“稲妻軍団”大宮東が3年ぶりの県16強進出! 浮沈握るキーマン、MF鈴木大斗が1G1A

令和4年度全国高校総体県予選・2回戦が5日に行われ、大宮東は2-0で飯能南を下した。

「ヘディングやセカンドボール、そこで勝てないと多分、向こうの思うようになると。結果的に相手の11のヘディングのところで、うまく試合の進行ととともにそこを消せた部分がひとつ流れを向こうに持っていかせなかった」と大宮東・二見元監督は序盤の主導権争いをキーに挙げる。

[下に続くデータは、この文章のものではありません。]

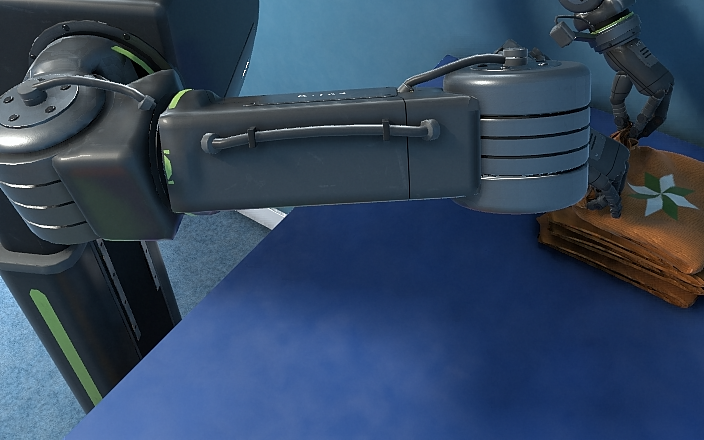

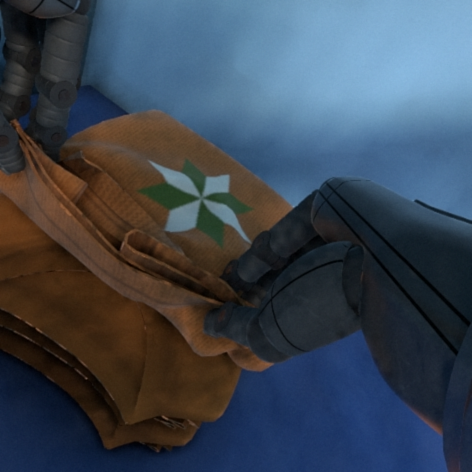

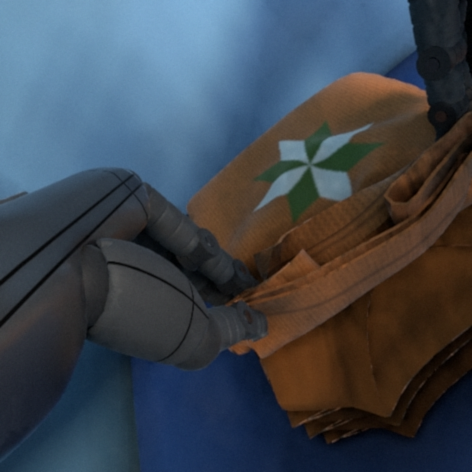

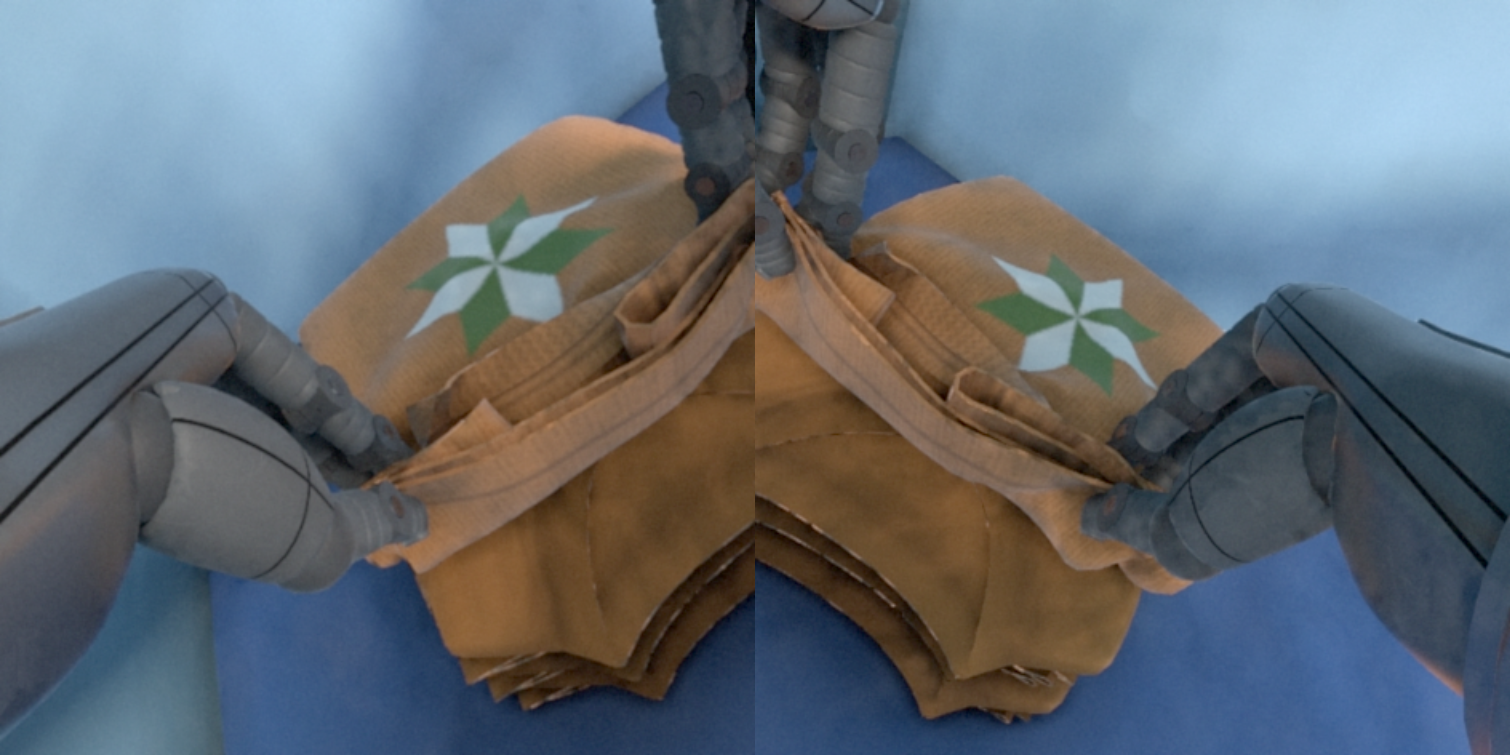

序盤は飯能南が良い入りを見せたものの、大宮東は空中戦でしっかりと戦い、セカンドを回収。主将の10番FW山﨑陸斗(3年)、MF鈴木大斗(3年)を起点に相手を押し込んでいった。

すると引水直前の前半22分、鈴木が運び、ゴールエリアに斜めに差すようなスルーパス。これに左SHの瀬山愛翔(3年)がダイアゴナルに走り込み、ダイレクトで合わせて先制に成功した。

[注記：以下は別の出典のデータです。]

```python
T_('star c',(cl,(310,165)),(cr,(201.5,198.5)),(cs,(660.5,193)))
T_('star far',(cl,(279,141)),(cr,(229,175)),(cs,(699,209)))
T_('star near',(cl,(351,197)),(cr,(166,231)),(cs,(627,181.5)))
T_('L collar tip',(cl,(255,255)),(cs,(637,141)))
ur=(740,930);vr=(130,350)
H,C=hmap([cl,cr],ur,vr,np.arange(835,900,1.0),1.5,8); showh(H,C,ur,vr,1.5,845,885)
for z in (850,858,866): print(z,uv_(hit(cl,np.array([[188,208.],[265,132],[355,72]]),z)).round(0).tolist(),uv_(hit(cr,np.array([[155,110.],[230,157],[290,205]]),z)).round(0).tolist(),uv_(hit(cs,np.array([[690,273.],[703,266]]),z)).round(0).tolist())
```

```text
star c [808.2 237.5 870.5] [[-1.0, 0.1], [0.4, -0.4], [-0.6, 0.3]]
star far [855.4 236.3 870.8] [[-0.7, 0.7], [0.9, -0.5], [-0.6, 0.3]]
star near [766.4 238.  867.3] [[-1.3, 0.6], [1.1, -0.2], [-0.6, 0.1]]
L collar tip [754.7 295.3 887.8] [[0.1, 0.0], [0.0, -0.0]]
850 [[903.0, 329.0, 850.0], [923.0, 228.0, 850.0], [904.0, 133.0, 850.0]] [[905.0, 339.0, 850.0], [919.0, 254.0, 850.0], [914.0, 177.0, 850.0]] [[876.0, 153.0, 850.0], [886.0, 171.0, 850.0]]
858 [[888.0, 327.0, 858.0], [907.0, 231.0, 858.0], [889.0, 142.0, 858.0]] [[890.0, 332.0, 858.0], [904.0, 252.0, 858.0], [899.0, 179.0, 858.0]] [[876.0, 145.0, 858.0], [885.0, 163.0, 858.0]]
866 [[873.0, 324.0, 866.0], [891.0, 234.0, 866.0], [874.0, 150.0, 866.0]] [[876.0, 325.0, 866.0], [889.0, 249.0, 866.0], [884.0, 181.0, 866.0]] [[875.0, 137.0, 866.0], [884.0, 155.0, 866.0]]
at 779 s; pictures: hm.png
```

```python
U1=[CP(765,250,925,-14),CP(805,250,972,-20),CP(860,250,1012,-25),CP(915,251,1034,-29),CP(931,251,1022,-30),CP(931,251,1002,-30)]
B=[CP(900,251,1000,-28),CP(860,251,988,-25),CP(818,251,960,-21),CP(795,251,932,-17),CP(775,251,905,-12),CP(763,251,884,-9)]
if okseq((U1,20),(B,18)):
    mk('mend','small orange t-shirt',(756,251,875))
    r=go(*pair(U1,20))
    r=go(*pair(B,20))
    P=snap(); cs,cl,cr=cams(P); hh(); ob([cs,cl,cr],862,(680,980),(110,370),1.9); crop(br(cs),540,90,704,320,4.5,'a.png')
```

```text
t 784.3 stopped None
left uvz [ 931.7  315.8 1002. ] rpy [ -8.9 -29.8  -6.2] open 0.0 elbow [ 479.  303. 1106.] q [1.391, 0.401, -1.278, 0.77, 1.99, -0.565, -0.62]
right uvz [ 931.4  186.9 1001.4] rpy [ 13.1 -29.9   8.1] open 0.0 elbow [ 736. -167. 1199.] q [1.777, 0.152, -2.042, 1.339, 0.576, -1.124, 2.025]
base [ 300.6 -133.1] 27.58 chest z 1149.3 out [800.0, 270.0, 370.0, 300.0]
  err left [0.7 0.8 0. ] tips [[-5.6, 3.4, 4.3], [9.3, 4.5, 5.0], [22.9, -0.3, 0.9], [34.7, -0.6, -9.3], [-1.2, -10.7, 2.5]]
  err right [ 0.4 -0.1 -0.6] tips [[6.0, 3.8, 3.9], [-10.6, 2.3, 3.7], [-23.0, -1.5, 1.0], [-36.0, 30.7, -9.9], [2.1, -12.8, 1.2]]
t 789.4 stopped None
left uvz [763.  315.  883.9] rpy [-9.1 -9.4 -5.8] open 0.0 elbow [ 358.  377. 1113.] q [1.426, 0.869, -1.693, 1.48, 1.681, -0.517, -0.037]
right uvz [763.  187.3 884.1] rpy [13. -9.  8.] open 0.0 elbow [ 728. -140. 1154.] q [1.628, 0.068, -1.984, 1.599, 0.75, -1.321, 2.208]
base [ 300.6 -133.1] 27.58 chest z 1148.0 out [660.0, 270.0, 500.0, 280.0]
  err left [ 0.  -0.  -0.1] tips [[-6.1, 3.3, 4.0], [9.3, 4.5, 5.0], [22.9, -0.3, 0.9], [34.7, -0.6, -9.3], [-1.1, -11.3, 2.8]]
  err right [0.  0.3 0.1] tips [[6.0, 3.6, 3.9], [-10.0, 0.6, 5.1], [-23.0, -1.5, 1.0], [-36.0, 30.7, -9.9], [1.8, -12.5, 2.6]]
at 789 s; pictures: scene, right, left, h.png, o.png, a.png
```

後半も落ち着いてゲームを進めると、追加点も再び引水前。18分、左からのクロスを瀬山がゴールエリア深くでキープ。呼び込んだ鈴木が右足で鋭いシュートを突き刺し、勝負を決めた。

一方、飯能南は後半も入りは悪くなかっただけにそこで点を取りたかった。2分、スローインから繋ぎ、MF粕谷青(3年)が合わせるもうまくヒットせず。10分にはMF関口大輝(3年)の直接FKが枠を捉えたが、大宮東GK萩原亮介(3年)の攻守に遭い、ゴールとはならなかった。

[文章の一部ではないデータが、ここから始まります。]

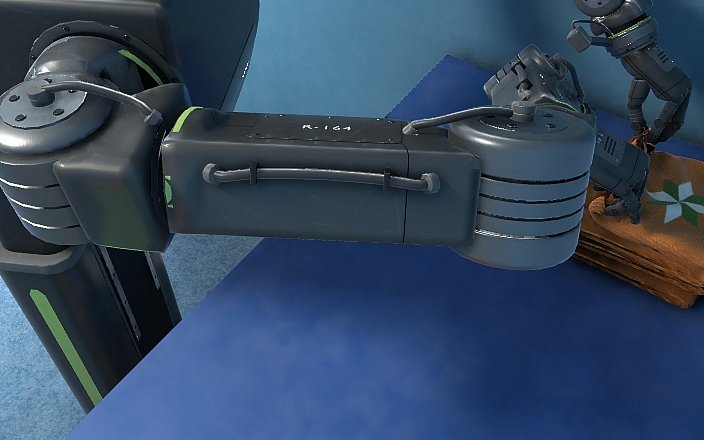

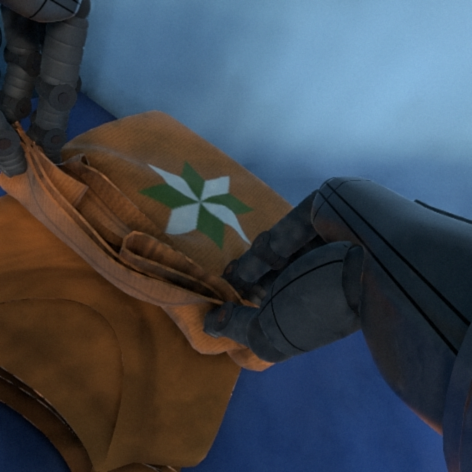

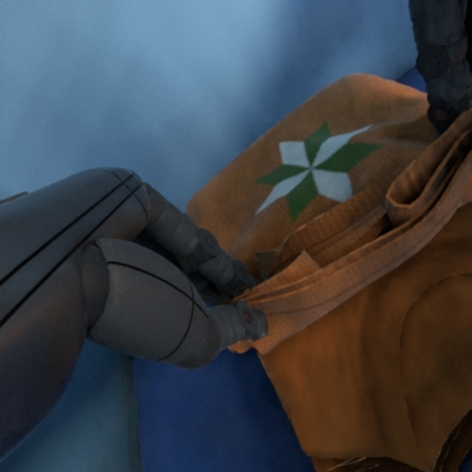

大宮東は1980年代半ばから1990年代半ばにかけて埼玉の高校サッカーを席巻。インターハイには7度出場し最高準優勝、選手権には5度出場し最高ベスト8と全国でも輝かしい実績を残しており、ユニフォームに入る印象的な模様から「稲妻軍団」と恐れられた。現在の選手たちも伝統のユニフォームを着て「稲妻をもう一度、全国へ」という想いのもと、練習に取り組む。

ここ2年は1回戦が壁となっていたが、今年は2017年以来の出場となった関東予選1回戦でS2上位レベルの西武文理を2-1で撃破。さらに迎えた今大会の1回戦も西武文理が相手に。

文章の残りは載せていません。